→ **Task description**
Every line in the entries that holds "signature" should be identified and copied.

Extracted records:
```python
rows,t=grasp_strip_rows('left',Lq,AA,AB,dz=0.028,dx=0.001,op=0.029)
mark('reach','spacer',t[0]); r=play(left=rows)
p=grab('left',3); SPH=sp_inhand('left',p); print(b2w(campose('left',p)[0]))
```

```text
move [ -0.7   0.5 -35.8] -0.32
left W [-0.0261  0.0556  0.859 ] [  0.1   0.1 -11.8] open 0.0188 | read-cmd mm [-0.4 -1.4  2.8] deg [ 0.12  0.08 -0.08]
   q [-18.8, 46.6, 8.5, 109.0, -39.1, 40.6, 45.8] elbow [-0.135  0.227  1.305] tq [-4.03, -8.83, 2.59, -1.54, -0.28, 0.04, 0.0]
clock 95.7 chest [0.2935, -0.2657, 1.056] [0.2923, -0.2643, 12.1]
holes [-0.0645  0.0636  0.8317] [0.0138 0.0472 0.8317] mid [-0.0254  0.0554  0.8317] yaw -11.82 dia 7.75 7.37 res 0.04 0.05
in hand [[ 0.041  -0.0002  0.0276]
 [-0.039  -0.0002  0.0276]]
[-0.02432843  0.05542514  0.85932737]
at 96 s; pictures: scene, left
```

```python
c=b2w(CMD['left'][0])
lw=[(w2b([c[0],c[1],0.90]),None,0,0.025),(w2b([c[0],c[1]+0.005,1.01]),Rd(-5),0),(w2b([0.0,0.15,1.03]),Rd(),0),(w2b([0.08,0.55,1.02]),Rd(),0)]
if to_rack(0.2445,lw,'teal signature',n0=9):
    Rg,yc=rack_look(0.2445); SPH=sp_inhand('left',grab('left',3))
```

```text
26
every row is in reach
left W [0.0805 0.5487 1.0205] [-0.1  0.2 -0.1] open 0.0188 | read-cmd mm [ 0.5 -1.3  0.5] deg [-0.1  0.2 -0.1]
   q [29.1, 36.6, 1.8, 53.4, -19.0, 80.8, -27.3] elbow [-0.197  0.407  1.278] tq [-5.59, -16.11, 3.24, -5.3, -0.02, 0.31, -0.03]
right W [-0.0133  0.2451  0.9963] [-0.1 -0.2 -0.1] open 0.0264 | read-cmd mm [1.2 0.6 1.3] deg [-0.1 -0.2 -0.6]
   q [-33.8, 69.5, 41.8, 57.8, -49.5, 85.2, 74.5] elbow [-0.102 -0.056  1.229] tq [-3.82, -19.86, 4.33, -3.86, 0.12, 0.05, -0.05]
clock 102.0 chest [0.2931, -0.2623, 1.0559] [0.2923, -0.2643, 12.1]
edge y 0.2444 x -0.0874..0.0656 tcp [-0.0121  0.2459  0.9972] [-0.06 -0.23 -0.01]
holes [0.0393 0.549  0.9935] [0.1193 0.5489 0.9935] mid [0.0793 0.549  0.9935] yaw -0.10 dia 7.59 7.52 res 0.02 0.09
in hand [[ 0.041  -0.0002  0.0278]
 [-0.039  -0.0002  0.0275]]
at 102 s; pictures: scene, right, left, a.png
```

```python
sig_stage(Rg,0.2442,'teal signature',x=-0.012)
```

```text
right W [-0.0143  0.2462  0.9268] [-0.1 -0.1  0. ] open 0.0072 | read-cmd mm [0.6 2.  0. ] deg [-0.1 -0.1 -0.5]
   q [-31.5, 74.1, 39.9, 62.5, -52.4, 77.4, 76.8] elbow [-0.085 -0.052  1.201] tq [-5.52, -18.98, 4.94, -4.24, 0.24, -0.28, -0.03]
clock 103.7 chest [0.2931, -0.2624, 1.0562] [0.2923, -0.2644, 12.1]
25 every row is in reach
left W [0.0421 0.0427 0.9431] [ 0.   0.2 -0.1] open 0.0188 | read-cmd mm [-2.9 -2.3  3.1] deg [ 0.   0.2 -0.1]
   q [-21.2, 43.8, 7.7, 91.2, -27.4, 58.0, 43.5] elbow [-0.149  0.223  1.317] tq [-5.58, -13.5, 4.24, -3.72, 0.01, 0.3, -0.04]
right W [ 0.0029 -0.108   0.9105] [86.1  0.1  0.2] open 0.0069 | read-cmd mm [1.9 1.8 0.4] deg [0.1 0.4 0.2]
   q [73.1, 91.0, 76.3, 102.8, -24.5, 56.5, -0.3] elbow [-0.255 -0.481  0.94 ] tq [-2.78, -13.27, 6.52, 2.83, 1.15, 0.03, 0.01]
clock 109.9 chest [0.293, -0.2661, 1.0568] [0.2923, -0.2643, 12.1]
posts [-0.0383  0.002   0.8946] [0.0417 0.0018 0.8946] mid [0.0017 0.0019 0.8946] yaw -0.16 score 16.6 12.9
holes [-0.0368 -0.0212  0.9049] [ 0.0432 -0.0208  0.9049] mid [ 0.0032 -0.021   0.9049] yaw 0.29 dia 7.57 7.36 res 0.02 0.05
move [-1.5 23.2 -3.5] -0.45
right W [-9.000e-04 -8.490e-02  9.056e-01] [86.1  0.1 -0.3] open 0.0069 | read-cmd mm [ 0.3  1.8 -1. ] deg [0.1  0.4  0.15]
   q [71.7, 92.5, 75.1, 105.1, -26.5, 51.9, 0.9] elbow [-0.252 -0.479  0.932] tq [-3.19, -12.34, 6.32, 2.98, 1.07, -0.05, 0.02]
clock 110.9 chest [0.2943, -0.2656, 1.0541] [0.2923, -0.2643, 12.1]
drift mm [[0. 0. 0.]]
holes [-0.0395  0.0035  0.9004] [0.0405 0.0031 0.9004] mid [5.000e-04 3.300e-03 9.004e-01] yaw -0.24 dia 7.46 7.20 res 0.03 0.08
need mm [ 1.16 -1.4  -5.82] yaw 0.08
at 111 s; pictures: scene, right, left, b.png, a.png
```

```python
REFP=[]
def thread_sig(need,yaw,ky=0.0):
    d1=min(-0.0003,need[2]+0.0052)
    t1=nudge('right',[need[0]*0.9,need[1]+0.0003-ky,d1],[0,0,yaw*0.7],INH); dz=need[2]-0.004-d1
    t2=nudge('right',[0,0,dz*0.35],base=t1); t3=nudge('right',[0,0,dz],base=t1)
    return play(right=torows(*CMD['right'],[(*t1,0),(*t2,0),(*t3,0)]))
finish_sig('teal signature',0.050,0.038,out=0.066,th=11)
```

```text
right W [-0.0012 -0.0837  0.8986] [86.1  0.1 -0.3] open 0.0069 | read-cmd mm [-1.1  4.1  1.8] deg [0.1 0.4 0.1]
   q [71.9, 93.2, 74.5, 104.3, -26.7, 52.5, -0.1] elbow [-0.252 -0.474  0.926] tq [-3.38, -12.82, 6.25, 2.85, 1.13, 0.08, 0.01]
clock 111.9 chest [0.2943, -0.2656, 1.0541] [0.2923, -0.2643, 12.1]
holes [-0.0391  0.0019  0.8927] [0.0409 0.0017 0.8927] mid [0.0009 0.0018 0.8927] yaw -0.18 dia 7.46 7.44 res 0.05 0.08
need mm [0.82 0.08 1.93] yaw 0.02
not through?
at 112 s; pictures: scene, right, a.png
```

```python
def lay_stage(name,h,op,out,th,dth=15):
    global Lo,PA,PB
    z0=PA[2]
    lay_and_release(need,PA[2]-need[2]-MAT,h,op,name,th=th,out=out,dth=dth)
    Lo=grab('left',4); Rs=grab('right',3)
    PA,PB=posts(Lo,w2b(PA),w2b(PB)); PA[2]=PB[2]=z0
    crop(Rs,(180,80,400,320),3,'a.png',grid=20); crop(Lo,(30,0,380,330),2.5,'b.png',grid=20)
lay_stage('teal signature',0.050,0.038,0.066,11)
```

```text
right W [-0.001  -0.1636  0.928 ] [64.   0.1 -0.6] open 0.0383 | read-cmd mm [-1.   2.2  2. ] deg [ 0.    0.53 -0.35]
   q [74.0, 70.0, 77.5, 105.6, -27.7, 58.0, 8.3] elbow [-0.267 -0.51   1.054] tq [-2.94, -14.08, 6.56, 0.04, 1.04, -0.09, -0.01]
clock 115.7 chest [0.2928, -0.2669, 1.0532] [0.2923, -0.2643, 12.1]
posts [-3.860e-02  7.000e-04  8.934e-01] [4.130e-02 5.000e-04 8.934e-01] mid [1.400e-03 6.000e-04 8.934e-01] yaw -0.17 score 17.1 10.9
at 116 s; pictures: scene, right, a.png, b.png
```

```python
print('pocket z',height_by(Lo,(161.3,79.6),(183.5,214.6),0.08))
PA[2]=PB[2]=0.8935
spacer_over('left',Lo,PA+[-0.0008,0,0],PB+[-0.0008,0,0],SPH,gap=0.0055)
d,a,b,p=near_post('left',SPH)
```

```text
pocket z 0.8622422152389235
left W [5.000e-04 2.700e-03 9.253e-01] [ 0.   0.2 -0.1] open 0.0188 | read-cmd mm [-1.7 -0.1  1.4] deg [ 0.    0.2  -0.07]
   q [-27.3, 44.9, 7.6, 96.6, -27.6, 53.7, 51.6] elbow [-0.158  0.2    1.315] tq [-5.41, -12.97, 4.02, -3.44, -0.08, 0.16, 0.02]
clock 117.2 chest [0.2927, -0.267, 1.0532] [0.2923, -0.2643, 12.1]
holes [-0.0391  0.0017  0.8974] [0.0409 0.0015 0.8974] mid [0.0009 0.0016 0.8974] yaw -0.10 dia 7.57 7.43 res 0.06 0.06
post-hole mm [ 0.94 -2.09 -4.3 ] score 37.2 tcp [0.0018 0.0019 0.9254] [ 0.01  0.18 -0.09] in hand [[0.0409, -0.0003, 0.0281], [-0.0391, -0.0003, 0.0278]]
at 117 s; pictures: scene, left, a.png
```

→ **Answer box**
if to_rack(0.2445,lw,'teal signature',n0=9):
sig_stage(Rg,0.2442,'teal signature',x=-0.012)
finish_sig('teal signature',0.050,0.038,out=0.066,th=11)
lay_stage('teal signature',0.050,0.038,0.066,11)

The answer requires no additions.